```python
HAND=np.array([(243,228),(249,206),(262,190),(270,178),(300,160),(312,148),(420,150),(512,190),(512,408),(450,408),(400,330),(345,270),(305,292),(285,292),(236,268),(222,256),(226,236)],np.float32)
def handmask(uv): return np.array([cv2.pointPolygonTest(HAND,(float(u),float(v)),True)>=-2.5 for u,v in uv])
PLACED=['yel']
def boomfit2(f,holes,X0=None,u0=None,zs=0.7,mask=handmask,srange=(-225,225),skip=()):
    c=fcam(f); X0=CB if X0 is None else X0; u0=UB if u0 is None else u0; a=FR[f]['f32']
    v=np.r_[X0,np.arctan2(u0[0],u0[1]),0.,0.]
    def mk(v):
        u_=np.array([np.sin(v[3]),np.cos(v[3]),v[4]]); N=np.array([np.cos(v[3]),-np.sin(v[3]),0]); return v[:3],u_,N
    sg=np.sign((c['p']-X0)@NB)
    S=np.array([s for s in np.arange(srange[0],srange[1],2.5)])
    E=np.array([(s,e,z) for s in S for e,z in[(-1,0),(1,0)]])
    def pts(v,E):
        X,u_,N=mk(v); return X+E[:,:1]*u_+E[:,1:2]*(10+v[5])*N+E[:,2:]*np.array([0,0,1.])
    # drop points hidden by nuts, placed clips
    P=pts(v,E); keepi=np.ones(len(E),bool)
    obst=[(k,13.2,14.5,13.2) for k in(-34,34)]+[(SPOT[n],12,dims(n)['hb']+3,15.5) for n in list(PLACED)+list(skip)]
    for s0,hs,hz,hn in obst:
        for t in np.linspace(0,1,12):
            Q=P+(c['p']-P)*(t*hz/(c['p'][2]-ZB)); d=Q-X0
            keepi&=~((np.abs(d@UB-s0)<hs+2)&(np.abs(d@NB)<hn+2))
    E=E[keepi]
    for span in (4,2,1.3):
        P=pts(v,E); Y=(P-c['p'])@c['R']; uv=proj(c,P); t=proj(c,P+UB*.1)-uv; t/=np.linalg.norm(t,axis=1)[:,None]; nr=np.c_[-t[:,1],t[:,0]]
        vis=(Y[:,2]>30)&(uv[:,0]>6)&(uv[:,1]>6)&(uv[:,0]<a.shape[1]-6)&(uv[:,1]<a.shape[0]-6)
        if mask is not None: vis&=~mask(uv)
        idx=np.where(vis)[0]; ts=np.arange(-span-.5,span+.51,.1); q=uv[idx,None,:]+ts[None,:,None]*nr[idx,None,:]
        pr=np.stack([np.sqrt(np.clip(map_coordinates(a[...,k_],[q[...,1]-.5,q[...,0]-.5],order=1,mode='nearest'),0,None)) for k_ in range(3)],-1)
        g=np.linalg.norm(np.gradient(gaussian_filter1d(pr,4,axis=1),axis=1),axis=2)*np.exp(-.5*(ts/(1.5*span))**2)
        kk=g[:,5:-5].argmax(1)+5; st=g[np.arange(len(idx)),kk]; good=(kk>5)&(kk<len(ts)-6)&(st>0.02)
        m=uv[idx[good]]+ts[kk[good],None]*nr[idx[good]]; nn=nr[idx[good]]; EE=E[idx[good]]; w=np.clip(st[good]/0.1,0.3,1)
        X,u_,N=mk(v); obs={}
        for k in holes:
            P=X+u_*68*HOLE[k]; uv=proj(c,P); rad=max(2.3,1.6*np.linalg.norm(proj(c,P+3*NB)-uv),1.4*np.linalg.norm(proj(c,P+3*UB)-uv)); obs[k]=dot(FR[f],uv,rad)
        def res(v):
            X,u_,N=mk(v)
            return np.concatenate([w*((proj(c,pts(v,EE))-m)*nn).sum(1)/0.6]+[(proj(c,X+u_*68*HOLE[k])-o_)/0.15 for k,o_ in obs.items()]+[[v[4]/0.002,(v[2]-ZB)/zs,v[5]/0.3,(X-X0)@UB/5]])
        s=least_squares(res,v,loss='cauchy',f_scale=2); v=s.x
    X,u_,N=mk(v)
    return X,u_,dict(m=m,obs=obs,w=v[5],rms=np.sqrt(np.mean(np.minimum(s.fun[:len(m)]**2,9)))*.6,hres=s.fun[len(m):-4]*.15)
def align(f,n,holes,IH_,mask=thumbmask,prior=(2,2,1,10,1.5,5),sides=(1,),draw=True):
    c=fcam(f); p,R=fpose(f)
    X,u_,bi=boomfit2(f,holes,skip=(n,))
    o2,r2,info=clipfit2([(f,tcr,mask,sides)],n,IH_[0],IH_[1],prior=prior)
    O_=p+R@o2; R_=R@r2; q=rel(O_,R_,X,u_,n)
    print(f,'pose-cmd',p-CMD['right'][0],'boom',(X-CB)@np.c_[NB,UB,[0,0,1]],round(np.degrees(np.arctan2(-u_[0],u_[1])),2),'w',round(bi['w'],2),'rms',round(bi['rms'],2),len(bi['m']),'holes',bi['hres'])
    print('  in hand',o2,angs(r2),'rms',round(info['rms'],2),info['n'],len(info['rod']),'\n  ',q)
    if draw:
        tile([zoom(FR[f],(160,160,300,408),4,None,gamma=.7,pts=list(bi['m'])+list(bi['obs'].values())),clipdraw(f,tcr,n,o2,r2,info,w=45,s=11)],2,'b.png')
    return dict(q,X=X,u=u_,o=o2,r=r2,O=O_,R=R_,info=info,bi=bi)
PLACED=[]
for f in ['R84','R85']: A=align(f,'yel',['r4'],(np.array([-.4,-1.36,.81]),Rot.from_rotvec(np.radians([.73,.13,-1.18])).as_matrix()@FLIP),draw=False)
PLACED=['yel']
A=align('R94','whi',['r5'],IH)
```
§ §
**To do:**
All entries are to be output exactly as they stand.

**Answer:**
```python
HAND=np.array([(243,228),(249,206),(262,190),(270,178),(300,160),(312,148),(420,150),(512,190),(512,408),(450,408),(400,330),(345,270),(305,292),(285,292),(236,268),(222,256),(226,236)],np.float32)
def handmask(uv): return np.array([cv2.pointPolygonTest(HAND,(float(u),float(v)),True)>=-2.5 for u,v in uv])
PLACED=['yel']
def boomfit2(f,holes,X0=None,u0=None,zs=0.7,mask=handmask,srange=(-225,225),skip=()):
    c=fcam(f); X0=CB if X0 is None else X0; u0=UB if u0 is None else u0; a=FR[f]['f32']
    v=np.r_[X0,np.arctan2(u0[0],u0[1]),0.,0.]
    def mk(v):
        u_=np.array([np.sin(v[3]),np.cos(v[3]),v[4]]); N=np.array([np.cos(v[3]),-np.sin(v[3]),0]); return v[:3],u_,N
    sg=np.sign((c['p']-X0)@NB)
    S=np.array([s for s in np.arange(srange[0],srange[1],2.5)])
    E=np.array([(s,e,z) for s in S for e,z in[(-1,0),(1,0)]])
    def pts(v,E):
        X,u_,N=mk(v); return X+E[:,:1]*u_+E[:,1:2]*(10+v[5])*N+E[:,2:]*np.array([0,0,1.])
    # drop points hidden by nuts, placed clips
    P=pts(v,E); keepi=np.ones(len(E),bool)
    obst=[(k,13.2,14.5,13.2) for k in(-34,34)]+[(SPOT[n],12,dims(n)['hb']+3,15.5) for n in list(PLACED)+list(skip)]
    for s0,hs,hz,hn in obst:
        for t in np.linspace(0,1,12):
            Q=P+(c['p']-P)*(t*hz/(c['p'][2]-ZB)); d=Q-X0
            keepi&=~((np.abs(d@UB-s0)<hs+2)&(np.abs(d@NB)<hn+2))
    E=E[keepi]
    for span in (4,2,1.3):
        P=pts(v,E); Y=(P-c['p'])@c['R']; uv=proj(c,P); t=proj(c,P+UB*.1)-uv; t/=np.linalg.norm(t,axis=1)[:,None]; nr=np.c_[-t[:,1],t[:,0]]
        vis=(Y[:,2]>30)&(uv[:,0]>6)&(uv[:,1]>6)&(uv[:,0]<a.shape[1]-6)&(uv[:,1]<a.shape[0]-6)
        if mask is not None: vis&=~mask(uv)
        idx=np.where(vis)[0]; ts=np.arange(-span-.5,span+.51,.1); q=uv[idx,None,:]+ts[None,:,None]*nr[idx,None,:]
        pr=np.stack([np.sqrt(np.clip(map_coordinates(a[...,k_],[q[...,1]-.5,q[...,0]-.5],order=1,mode='nearest'),0,None)) for k_ in range(3)],-1)
        g=np.linalg.norm(np.gradient(gaussian_filter1d(pr,4,axis=1),axis=1),axis=2)*np.exp(-.5*(ts/(1.5*span))**2)
        kk=g[:,5:-5].argmax(1)+5; st=g[np.arange(len(idx)),kk]; good=(kk>5)&(kk<len(ts)-6)&(st>0.02)
        m=uv[idx[good]]+ts[kk[good],None]*nr[idx[good]]; nn=nr[idx[good]]; EE=E[idx[good]]; w=np.clip(st[good]/0.1,0.3,1)
        X,u_,N=mk(v); obs={}
        for k in holes:
            P=X+u_*68*HOLE[k]; uv=proj(c,P); rad=max(2.3,1.6*np.linalg.norm(proj(c,P+3*NB)-uv),1.4*np.linalg.norm(proj(c,P+3*UB)-uv)); obs[k]=dot(FR[f],uv,rad)
        def res(v):
            X,u_,N=mk(v)
            return np.concatenate([w*((proj(c,pts(v,EE))-m)*nn).sum(1)/0.6]+[(proj(c,X+u_*68*HOLE[k])-o_)/0.15 for k,o_ in obs.items()]+[[v[4]/0.002,(v[2]-ZB)/zs,v[5]/0.3,(X-X0)@UB/5]])
        s=least_squares(res,v,loss='cauchy',f_scale=2); v=s.x
    X,u_,N=mk(v)
    return X,u_,dict(m=m,obs=obs,w=v[5],rms=np.sqrt(np.mean(np.minimum(s.fun[:len(m)]**2,9)))*.6,hres=s.fun[len(m):-4]*.15)
def align(f,n,holes,IH_,mask=thumbmask,prior=(2,2,1,10,1.5,5),sides=(1,),draw=True):
    c=fcam(f); p,R=fpose(f)
    X,u_,bi=boomfit2(f,holes,skip=(n,))
    o2,r2,info=clipfit2([(f,tcr,mask,sides)],n,IH_[0],IH_[1],prior=prior)
    O_=p+R@o2; R_=R@r2; q=rel(O_,R_,X,u_,n)
    print(f,'pose-cmd',p-CMD['right'][0],'boom',(X-CB)@np.c_[NB,UB,[0,0,1]],round(np.degrees(np.arctan2(-u_[0],u_[1])),2),'w',round(bi['w'],2),'rms',round(bi['rms'],2),len(bi['m']),'holes',bi['hres'])
    print('  in hand',o2,angs(r2),'rms',round(info['rms'],2),info['n'],len(info['rod']),'\n  ',q)
    if draw:
        tile([zoom(FR[f],(160,160,300,408),4,None,gamma=.7,pts=list(bi['m'])+list(bi['obs'].values())),clipdraw(f,tcr,n,o2,r2,info,w=45,s=11)],2,'b.png')
    return dict(q,X=X,u=u_,o=o2,r=r2,O=O_,R=R_,info=info,bi=bi)
PLACED=[]
for f in ['R84','R85']: A=align(f,'yel',['r4'],(np.array([-.4,-1.36,.81]),Rot.from_rotvec(np.radians([.73,.13,-1.18])).as_matrix()@FLIP),draw=False)
PLACED=['yel']
A=align('R94','whi',['r5'],IH)
```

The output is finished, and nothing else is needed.